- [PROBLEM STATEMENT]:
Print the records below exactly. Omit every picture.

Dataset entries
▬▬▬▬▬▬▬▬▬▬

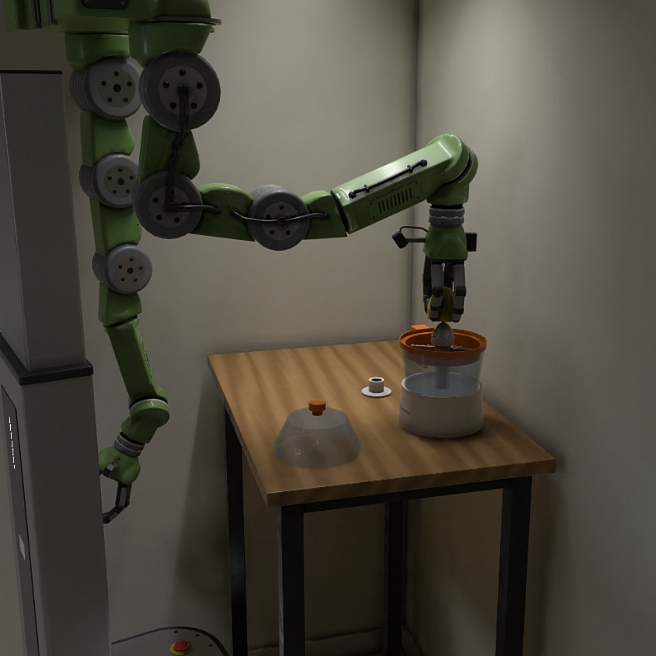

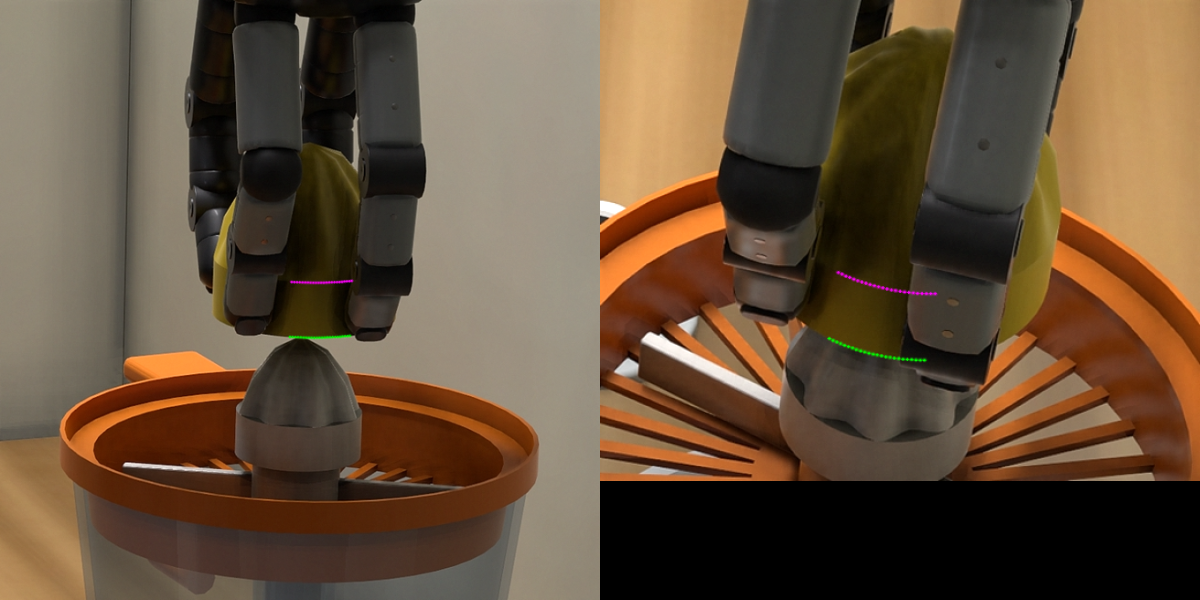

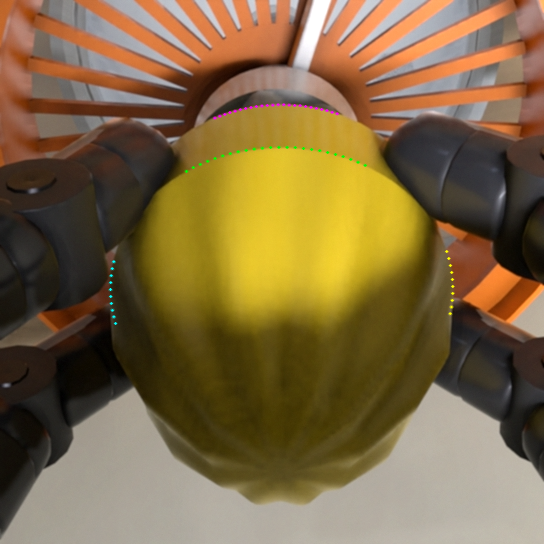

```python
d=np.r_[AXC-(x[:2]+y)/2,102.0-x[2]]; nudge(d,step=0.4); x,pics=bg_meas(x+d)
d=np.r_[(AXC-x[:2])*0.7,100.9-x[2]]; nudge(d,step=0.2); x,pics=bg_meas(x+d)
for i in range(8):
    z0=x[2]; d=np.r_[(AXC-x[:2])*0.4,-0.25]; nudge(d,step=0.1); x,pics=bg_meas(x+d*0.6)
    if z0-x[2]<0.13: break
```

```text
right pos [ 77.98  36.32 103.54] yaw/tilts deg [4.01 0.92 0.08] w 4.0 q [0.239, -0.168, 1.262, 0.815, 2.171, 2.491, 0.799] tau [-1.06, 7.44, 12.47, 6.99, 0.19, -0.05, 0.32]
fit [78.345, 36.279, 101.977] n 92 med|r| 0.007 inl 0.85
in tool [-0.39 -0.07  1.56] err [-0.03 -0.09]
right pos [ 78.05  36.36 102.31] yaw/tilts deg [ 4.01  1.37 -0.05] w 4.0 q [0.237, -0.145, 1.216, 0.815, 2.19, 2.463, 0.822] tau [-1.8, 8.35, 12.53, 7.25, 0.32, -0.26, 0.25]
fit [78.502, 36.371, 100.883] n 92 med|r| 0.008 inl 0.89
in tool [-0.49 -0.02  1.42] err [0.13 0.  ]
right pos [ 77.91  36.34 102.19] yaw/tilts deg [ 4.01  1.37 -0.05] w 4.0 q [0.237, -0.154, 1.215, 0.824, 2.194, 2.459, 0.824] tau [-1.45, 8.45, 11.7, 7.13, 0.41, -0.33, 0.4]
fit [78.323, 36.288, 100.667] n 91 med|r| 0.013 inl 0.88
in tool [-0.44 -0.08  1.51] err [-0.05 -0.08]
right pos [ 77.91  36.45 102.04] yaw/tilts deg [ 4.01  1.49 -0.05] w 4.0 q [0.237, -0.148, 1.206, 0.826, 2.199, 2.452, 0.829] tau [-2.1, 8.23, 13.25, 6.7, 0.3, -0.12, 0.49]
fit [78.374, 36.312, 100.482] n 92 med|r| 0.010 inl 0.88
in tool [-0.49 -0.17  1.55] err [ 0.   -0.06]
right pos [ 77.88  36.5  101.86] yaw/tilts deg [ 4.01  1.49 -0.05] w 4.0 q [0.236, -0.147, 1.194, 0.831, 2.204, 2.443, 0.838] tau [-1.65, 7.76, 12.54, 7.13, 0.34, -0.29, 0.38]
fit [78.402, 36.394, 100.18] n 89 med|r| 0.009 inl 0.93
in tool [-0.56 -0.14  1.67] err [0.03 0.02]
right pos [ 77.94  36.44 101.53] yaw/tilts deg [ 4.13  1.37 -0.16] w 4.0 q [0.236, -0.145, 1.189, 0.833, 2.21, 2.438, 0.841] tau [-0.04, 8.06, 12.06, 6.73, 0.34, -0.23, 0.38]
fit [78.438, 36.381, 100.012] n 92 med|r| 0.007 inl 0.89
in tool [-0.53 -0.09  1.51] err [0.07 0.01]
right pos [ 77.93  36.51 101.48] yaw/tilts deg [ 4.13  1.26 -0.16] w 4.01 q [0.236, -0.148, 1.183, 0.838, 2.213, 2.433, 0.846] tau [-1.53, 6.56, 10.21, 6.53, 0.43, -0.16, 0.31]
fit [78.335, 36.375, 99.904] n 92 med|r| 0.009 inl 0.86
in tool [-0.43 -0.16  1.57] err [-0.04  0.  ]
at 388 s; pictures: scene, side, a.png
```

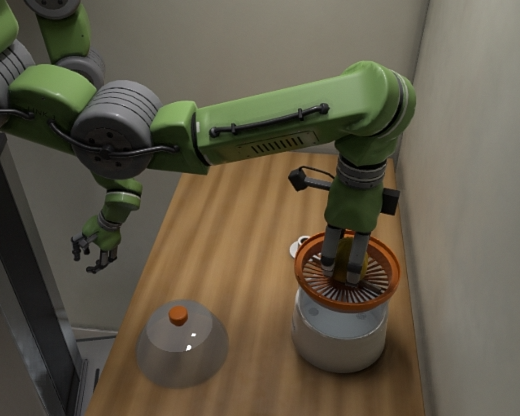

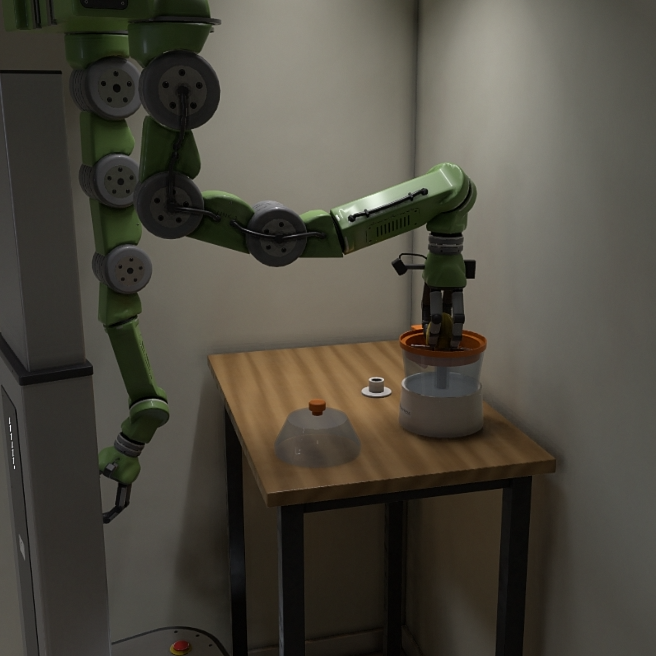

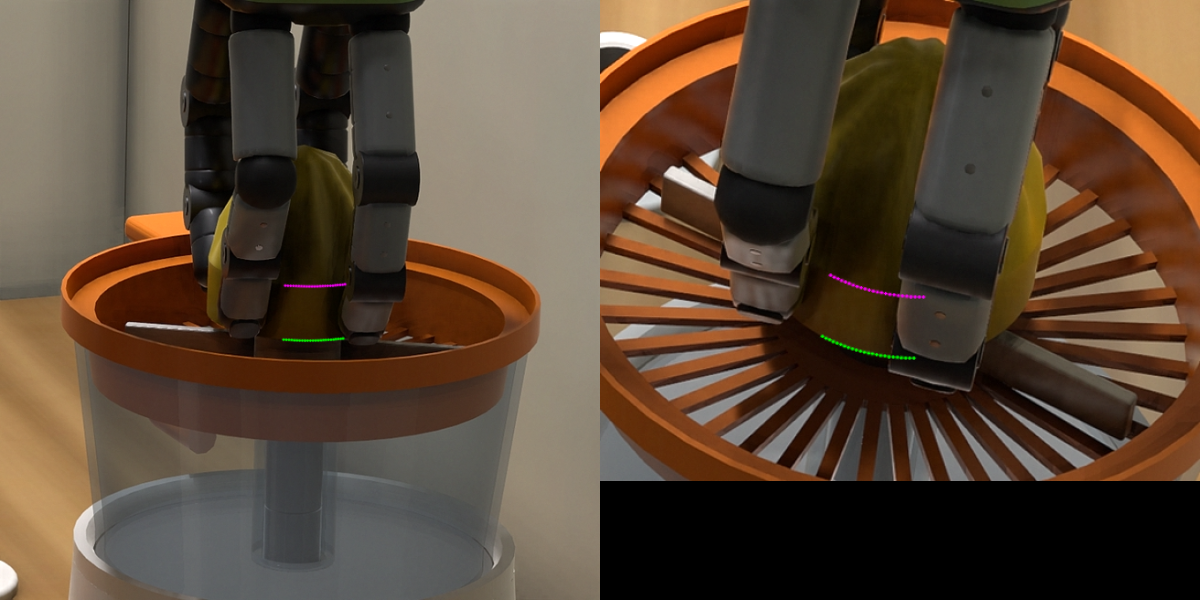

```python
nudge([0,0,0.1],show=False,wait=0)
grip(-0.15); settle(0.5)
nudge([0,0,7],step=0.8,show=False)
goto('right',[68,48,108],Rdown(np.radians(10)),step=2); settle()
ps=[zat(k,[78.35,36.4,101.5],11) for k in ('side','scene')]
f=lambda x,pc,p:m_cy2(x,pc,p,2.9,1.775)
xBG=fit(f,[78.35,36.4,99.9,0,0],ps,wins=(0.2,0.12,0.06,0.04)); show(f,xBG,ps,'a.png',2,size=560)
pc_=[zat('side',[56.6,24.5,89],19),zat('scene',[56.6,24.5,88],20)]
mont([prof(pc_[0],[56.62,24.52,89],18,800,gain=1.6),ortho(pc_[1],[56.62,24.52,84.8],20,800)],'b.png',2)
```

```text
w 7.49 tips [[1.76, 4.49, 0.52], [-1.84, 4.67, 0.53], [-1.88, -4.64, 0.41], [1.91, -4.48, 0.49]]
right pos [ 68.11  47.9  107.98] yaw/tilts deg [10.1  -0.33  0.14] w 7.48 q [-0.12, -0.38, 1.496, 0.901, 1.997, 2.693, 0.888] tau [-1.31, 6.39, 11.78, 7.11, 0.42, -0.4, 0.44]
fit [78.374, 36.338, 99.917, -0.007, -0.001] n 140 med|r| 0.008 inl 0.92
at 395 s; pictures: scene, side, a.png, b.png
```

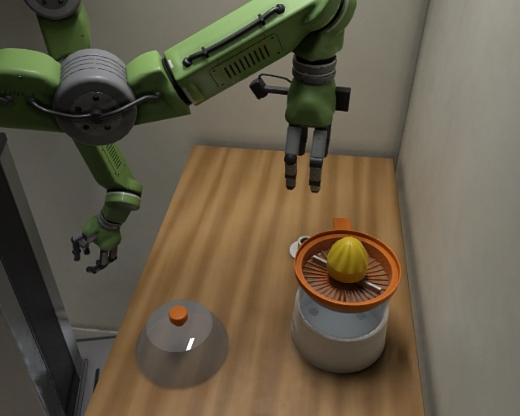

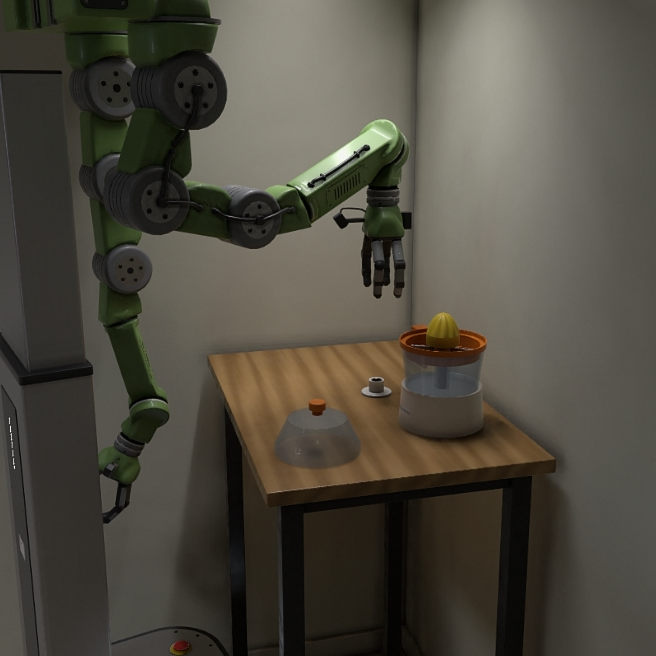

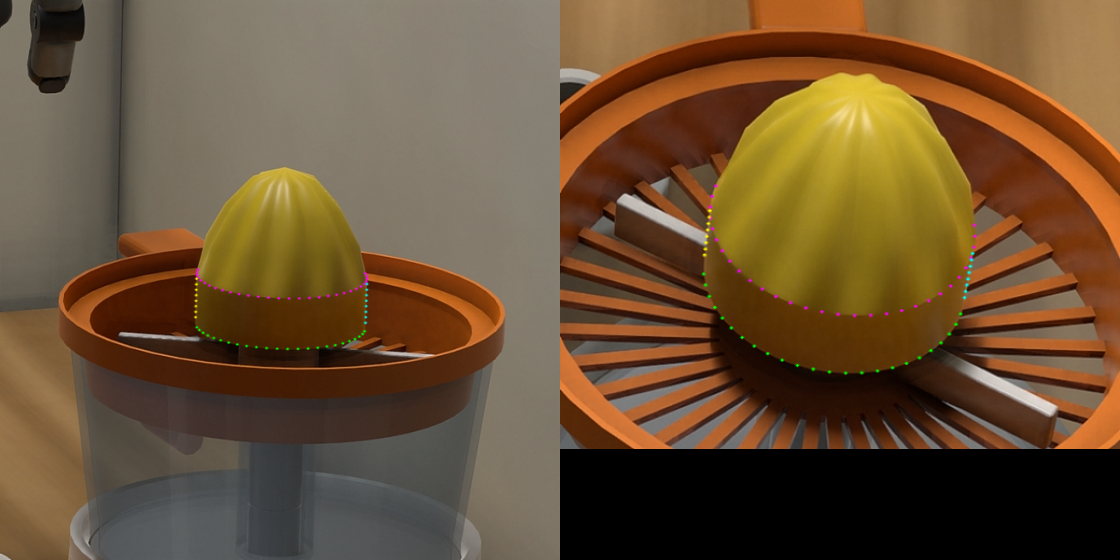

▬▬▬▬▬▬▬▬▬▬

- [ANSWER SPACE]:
```python
d=np.r_[AXC-(x[:2]+y)/2,102.0-x[2]]; nudge(d,step=0.4); x,pics=bg_meas(x+d)
d=np.r_[(AXC-x[:2])*0.7,100.9-x[2]]; nudge(d,step=0.2); x,pics=bg_meas(x+d)
for i in range(8):
    z0=x[2]; d=np.r_[(AXC-x[:2])*0.4,-0.25]; nudge(d,step=0.1); x,pics=bg_meas(x+d*0.6)
    if z0-x[2]<0.13: break
```

```text
right pos [ 77.98  36.32 103.54] yaw/tilts deg [4.01 0.92 0.08] w 4.0 q [0.239, -0.168, 1.262, 0.815, 2.171, 2.491, 0.799] tau [-1.06, 7.44, 12.47, 6.99, 0.19, -0.05, 0.32]
fit [78.345, 36.279, 101.977] n 92 med|r| 0.007 inl 0.85
in tool [-0.39 -0.07  1.56] err [-0.03 -0.09]
right pos [ 78.05  36.36 102.31] yaw/tilts deg [ 4.01  1.37 -0.05] w 4.0 q [0.237, -0.145, 1.216, 0.815, 2.19, 2.463, 0.822] tau [-1.8, 8.35, 12.53, 7.25, 0.32, -0.26, 0.25]
fit [78.502, 36.371, 100.883] n 92 med|r| 0.008 inl 0.89
in tool [-0.49 -0.02  1.42] err [0.13 0.  ]
right pos [ 77.91  36.34 102.19] yaw/tilts deg [ 4.01  1.37 -0.05] w 4.0 q [0.237, -0.154, 1.215, 0.824, 2.194, 2.459, 0.824] tau [-1.45, 8.45, 11.7, 7.13, 0.41, -0.33, 0.4]
fit [78.323, 36.288, 100.667] n 91 med|r| 0.013 inl 0.88
in tool [-0.44 -0.08  1.51] err [-0.05 -0.08]
right pos [ 77.91  36.45 102.04] yaw/tilts deg [ 4.01  1.49 -0.05] w 4.0 q [0.237, -0.148, 1.206, 0.826, 2.199, 2.452, 0.829] tau [-2.1, 8.23, 13.25, 6.7, 0.3, -0.12, 0.49]
fit [78.374, 36.312, 100.482] n 92 med|r| 0.010 inl 0.88
in tool [-0.49 -0.17  1.55] err [ 0.   -0.06]
right pos [ 77.88  36.5  101.86] yaw/tilts deg [ 4.01  1.49 -0.05] w 4.0 q [0.236, -0.147, 1.194, 0.831, 2.204, 2.443, 0.838] tau [-1.65, 7.76, 12.54, 7.13, 0.34, -0.29, 0.38]
fit [78.402, 36.394, 100.18] n 89 med|r| 0.009 inl 0.93
in tool [-0.56 -0.14  1.67] err [0.03 0.02]
right pos [ 77.94  36.44 101.53] yaw/tilts deg [ 4.13  1.37 -0.16] w 4.0 q [0.236, -0.145, 1.189, 0.833, 2.21, 2.438, 0.841] tau [-0.04, 8.06, 12.06, 6.73, 0.34, -0.23, 0.38]
fit [78.438, 36.381, 100.012] n 92 med|r| 0.007 inl 0.89
in tool [-0.53 -0.09  1.51] err [0.07 0.01]
right pos [ 77.93  36.51 101.48] yaw/tilts deg [ 4.13  1.26 -0.16] w 4.01 q [0.236, -0.148, 1.183, 0.838, 2.213, 2.433, 0.846] tau [-1.53, 6.56, 10.21, 6.53, 0.43, -0.16, 0.31]
fit [78.335, 36.375, 99.904] n 92 med|r| 0.009 inl 0.86
in tool [-0.43 -0.16  1.57] err [-0.04  0.  ]
at 388 s; pictures: scene, side, a.png
```




```python
nudge([0,0,0.1],show=False,wait=0)
grip(-0.15); settle(0.5)
nudge([0,0,7],step=0.8,show=False)
goto('right',[68,48,108],Rdown(np.radians(10)),step=2); settle()
ps=[zat(k,[78.35,36.4,101.5],11) for k in ('side','scene')]
f=lambda x,pc,p:m_cy2(x,pc,p,2.9,1.775)
xBG=fit(f,[78.35,36.4,99.9,0,0],ps,wins=(0.2,0.12,0.06,0.04)); show(f,xBG,ps,'a.png',2,size=560)
pc_=[zat('side',[56.6,24.5,89],19),zat('scene',[56.6,24.5,88],20)]
mont([prof(pc_[0],[56.62,24.52,89],18,800,gain=1.6),ortho(pc_[1],[56.62,24.52,84.8],20,800)],'b.png',2)
```

```text
w 7.49 tips [[1.76, 4.49, 0.52], [-1.84, 4.67, 0.53], [-1.88, -4.64, 0.41], [1.91, -4.48, 0.49]]
right pos [ 68.11  47.9  107.98] yaw/tilts deg [10.1  -0.33  0.14] w 7.48 q [-0.12, -0.38, 1.496, 0.901, 1.997, 2.693, 0.888] tau [-1.31, 6.39, 11.78, 7.11, 0.42, -0.4, 0.44]
fit [78.374, 36.338, 99.917, -0.007, -0.001] n 140 med|r| 0.008 inl 0.92
at 395 s; pictures: scene, side, a.png, b.png
```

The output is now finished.